平安時代の親子哀話・石童丸物語のヒロイン・千里ノ前(ちさとのまえ)の命日の3月24日、その菩提寺である西光寺学文路苅萱堂(さいこうじかむろかるかやどう)=和歌山県橋本市学文路=で、「没後855年御遠忌(ごおんき)法要」が営まれた。
石童丸物語は、筑紫の国(福岡県)の領主が、苅萱道心(かるかや・どうしん)と称して高野山で修行。道心が出家後、2番目の夫人(側室)・千里が生んだ一子・石童丸が、父と会いたさに、千里と共に高野山をめざす。

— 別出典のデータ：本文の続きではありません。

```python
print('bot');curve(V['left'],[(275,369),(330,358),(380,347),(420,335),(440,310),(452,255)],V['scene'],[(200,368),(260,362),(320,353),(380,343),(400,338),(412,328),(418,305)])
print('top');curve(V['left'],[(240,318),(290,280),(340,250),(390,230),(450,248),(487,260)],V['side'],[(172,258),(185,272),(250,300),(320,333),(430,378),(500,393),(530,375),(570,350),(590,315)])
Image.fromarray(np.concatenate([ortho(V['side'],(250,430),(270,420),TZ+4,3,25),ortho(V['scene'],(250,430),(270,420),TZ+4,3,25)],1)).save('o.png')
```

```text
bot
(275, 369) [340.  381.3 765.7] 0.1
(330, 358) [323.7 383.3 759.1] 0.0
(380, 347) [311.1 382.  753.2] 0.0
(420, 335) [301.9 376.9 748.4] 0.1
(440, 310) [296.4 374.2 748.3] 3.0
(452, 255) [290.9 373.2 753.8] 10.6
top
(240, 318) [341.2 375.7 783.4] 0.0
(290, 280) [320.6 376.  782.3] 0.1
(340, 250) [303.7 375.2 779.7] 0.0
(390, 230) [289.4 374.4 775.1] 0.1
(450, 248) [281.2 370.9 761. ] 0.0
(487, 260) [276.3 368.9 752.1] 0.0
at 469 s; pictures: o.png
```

女人禁制のため、母を山麓の宿「玉屋(たまや)」に残して道心に会ったが、修行中の道心は父と名乗れず、落胆した石童丸が「玉屋」に戻ると、母は心労のため急逝していた。石童丸は道心の弟子となるが、生涯、父子の名乗りはできなかったという哀話である。
この日、田野賢朗(たの・けんろう)住職が読経。畑野富雄(はたの・とみお)檀家総代はじめ檀信徒ら約20人が合掌して、千里ノ前の冥福を祈った。

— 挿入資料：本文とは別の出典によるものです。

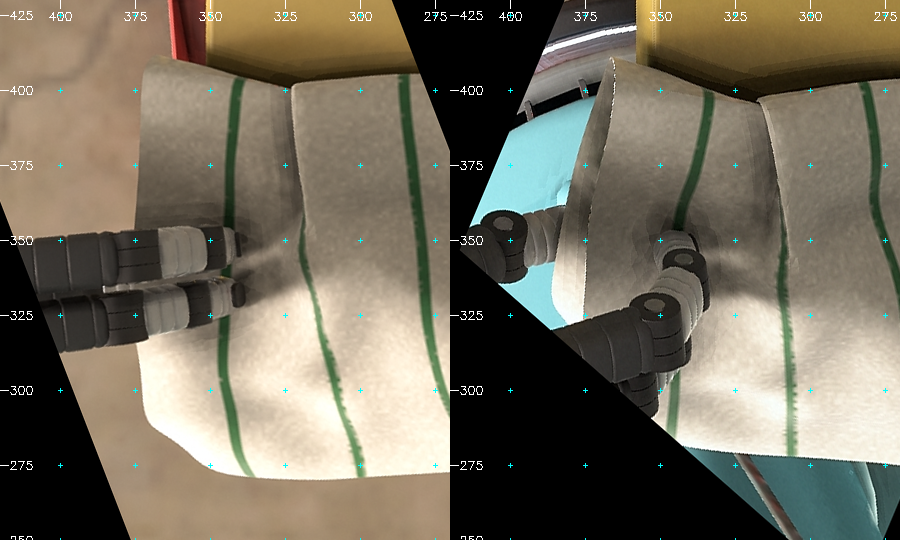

同苅萱堂の岩橋哲也(いわはし・てつや)顧問によると、松尾芭蕉が「奥の細道」へ旅立つ前年、母の位牌を持って、苅萱堂前の表参道から高野山へ参拝した。芭蕉の「父母のしきりにこひし雉子(きじ)の声」の句碑が、奥の院参道に建っており、その句意は、「父母を慕う石童丸」の心に通じている。
法要の後、本堂・縁側から「餅まき・お菓子まき」が行われ、子どもを含む約30人の善男善女が、どっと飛んでくる餅やお菓子を拾って大歓声を上げていた。
田野住職は「本堂南側に千里ノ前の宝篋印塔(ほうきょういんとう)や、墓所に埋まっていた墓石を祀っており、大勢の方々が参拝してくれます。家族の情愛が流れる石堂丸物語をずっと伝承してほしいです」と話していた。
写真(上)は西光寺学文路苅萱堂で営まれた千里御前の没後855年御遠忌(ごおんき)法要。写真(中)は千里ノ前の墓所=正面が宝篋印塔、右は墓石。写真(下)は「餅まき和菓子まき」に大喜びの家族連れら=同苅萱堂境内で。